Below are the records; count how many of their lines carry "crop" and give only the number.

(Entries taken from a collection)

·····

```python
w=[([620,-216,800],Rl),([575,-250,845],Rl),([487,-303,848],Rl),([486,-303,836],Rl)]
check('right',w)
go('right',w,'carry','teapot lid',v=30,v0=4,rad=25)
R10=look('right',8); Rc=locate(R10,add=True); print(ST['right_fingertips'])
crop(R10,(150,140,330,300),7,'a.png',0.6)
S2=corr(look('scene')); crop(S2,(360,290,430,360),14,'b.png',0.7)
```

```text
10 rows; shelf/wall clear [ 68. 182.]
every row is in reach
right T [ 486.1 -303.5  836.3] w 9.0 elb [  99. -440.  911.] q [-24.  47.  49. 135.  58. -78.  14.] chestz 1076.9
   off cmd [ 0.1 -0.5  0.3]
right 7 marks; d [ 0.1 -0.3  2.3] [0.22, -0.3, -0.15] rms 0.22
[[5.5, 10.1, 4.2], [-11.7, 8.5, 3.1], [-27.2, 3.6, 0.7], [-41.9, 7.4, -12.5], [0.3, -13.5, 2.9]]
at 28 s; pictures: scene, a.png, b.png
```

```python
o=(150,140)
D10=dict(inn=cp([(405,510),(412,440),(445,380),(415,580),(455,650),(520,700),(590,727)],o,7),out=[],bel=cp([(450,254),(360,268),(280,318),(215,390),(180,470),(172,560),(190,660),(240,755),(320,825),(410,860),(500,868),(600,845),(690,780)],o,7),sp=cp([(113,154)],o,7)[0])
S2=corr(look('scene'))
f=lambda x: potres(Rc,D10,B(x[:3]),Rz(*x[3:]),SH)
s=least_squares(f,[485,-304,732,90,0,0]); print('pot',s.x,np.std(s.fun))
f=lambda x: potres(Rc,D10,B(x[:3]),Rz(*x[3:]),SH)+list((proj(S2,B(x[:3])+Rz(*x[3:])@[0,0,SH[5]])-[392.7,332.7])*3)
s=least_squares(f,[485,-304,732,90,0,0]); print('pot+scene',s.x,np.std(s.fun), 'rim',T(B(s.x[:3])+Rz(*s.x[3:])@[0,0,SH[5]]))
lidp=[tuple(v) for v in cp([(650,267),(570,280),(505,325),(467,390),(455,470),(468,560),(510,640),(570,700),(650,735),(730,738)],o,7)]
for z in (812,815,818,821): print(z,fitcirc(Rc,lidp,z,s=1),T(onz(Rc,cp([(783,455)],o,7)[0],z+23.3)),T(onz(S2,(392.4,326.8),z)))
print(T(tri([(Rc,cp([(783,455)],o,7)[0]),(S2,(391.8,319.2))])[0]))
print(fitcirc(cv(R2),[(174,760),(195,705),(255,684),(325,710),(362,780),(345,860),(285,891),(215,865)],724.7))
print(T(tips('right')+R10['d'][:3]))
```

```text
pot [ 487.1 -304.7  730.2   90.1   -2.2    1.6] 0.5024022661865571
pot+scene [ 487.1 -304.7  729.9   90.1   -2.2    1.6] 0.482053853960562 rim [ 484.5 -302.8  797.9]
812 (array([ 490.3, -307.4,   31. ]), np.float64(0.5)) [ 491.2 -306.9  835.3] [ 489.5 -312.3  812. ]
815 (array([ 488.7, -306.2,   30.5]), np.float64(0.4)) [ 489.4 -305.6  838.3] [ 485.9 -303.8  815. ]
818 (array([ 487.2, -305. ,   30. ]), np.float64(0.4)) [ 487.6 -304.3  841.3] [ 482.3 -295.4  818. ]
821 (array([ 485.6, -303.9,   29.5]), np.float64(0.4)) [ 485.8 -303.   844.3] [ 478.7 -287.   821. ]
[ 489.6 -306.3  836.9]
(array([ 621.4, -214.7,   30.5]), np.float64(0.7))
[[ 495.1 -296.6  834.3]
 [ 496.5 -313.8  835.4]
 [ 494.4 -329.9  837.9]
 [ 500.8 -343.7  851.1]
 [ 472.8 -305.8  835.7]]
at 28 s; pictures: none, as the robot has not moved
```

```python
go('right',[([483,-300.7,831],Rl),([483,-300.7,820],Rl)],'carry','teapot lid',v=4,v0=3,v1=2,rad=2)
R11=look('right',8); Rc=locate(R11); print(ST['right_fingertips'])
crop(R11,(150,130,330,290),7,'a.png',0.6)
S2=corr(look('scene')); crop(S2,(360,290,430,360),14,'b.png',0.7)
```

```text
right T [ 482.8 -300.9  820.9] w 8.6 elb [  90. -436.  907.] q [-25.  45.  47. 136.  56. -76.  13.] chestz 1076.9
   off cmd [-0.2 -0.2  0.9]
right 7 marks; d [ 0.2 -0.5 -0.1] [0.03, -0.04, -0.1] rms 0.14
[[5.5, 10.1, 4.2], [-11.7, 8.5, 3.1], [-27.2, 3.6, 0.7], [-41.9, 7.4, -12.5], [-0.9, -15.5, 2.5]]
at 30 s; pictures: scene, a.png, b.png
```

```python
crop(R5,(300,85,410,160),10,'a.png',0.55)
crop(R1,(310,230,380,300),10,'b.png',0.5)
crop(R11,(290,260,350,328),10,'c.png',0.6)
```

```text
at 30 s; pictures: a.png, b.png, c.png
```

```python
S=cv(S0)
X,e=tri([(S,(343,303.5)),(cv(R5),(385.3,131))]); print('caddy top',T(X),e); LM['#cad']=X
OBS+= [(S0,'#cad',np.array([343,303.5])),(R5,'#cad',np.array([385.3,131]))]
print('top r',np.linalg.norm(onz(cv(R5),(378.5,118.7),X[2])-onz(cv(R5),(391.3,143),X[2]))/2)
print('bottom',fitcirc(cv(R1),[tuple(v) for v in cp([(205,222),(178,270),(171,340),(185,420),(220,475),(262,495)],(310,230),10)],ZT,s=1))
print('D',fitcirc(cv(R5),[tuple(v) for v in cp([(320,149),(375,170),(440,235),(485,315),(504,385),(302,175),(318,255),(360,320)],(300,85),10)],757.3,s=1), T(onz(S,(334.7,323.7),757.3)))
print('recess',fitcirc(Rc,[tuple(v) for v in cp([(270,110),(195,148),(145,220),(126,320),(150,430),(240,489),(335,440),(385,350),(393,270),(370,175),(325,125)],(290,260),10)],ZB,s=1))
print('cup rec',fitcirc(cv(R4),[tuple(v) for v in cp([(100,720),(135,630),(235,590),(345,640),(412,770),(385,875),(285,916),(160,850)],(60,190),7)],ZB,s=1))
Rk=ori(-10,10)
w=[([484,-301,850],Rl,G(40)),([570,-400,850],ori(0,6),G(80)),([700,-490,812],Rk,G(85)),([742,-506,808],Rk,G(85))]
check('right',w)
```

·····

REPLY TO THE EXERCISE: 7